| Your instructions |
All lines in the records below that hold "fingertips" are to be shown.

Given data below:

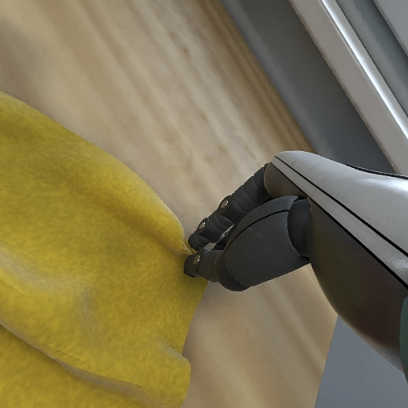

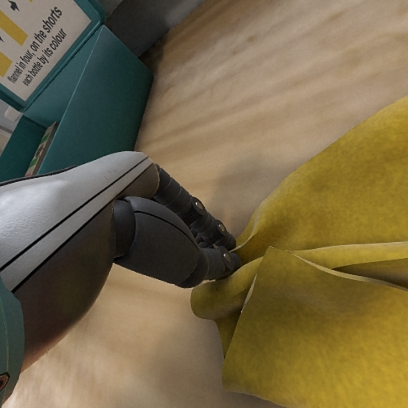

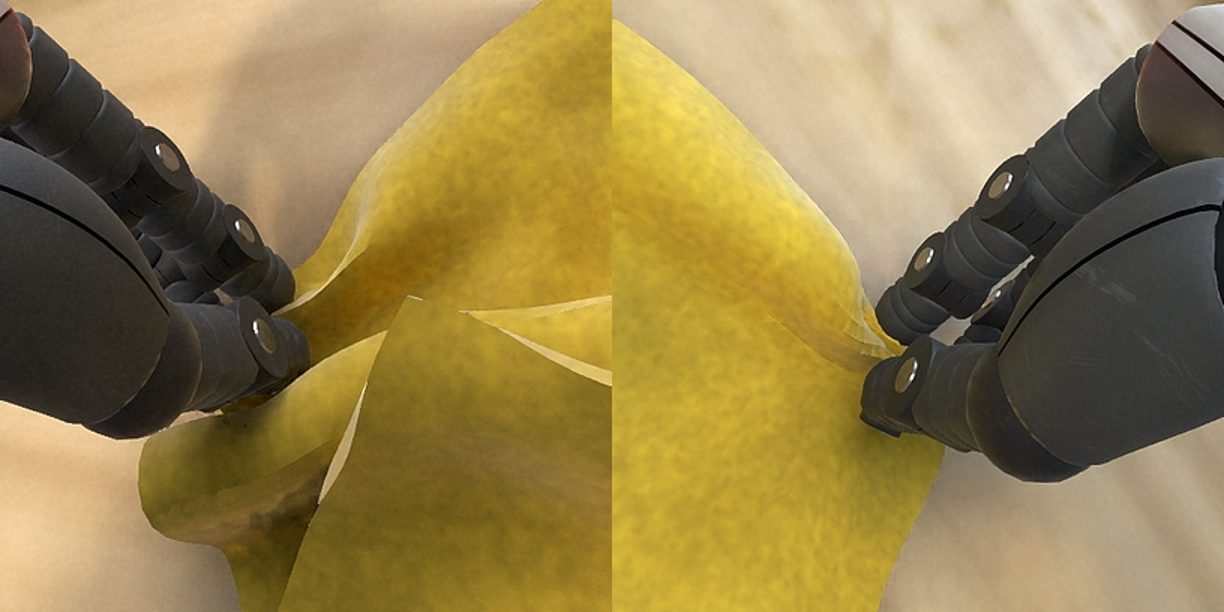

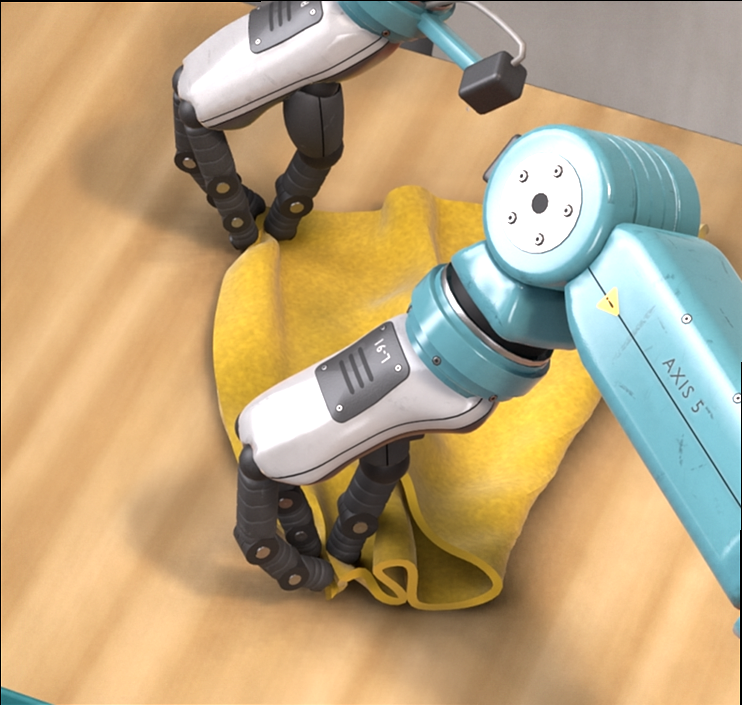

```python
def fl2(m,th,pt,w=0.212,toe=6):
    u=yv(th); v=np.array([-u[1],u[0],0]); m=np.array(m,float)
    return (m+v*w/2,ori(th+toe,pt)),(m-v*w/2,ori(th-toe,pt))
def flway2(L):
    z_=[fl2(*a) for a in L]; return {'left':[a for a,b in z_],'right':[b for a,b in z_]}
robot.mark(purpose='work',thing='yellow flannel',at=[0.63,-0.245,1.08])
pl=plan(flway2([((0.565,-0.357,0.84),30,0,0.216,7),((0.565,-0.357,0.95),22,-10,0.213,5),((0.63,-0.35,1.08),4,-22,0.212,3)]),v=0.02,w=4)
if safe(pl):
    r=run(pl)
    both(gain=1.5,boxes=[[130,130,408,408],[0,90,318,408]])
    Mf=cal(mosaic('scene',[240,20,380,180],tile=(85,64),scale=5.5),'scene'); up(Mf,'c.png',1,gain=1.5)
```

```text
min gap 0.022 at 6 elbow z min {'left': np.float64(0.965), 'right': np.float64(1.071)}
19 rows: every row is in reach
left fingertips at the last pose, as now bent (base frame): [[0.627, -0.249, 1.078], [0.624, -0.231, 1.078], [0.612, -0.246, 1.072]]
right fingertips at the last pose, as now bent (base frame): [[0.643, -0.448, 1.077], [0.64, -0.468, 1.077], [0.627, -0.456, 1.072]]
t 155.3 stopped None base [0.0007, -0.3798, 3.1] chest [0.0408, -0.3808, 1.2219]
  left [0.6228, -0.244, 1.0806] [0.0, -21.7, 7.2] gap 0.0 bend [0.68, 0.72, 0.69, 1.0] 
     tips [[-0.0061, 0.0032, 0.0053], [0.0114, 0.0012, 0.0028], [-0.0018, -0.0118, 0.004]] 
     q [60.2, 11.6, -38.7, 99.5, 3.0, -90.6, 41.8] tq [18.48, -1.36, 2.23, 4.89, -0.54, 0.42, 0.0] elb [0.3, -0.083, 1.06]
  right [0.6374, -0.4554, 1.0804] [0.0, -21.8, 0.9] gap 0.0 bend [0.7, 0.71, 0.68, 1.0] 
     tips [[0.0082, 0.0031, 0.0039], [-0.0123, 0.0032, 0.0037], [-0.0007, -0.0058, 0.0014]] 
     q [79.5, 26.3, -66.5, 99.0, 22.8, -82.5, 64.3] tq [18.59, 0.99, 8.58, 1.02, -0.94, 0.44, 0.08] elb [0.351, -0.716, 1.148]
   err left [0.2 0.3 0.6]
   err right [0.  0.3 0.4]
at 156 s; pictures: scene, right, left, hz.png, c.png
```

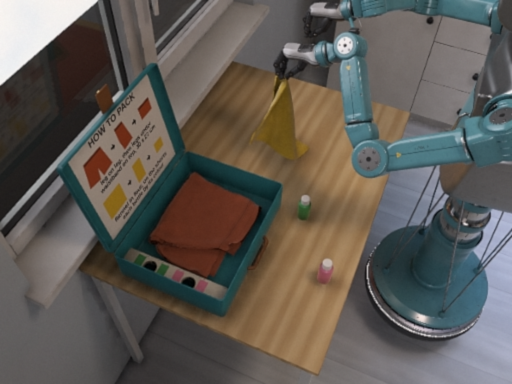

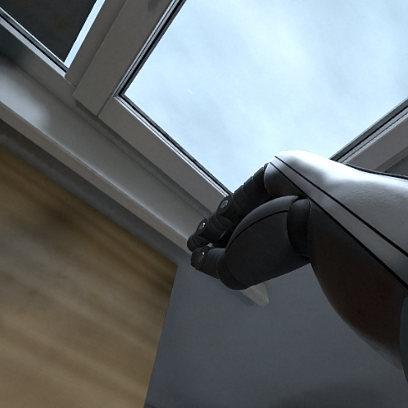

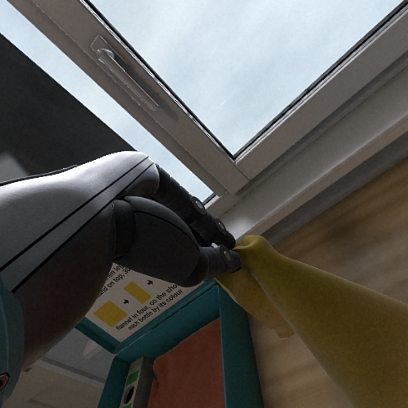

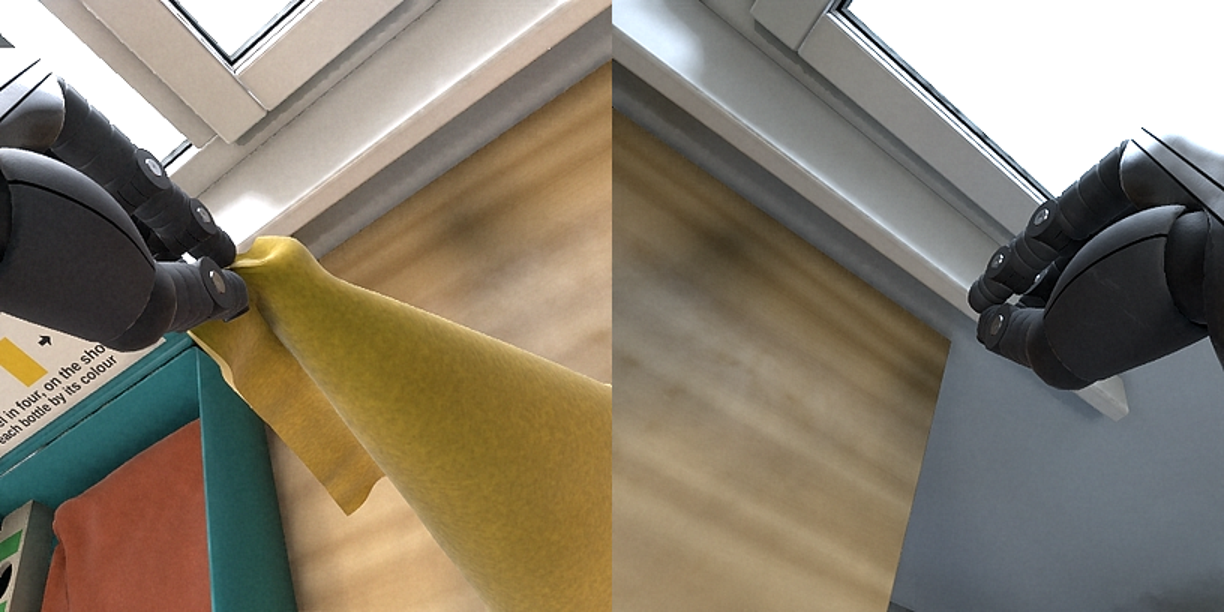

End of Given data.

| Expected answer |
left fingertips at the last pose, as now bent (base frame): [[0.627, -0.249, 1.078], [0.624, -0.231, 1.078], [0.612, -0.246, 1.072]]
right fingertips at the last pose, as now bent (base frame): [[0.643, -0.448, 1.077], [0.64, -0.468, 1.077], [0.627, -0.456, 1.072]]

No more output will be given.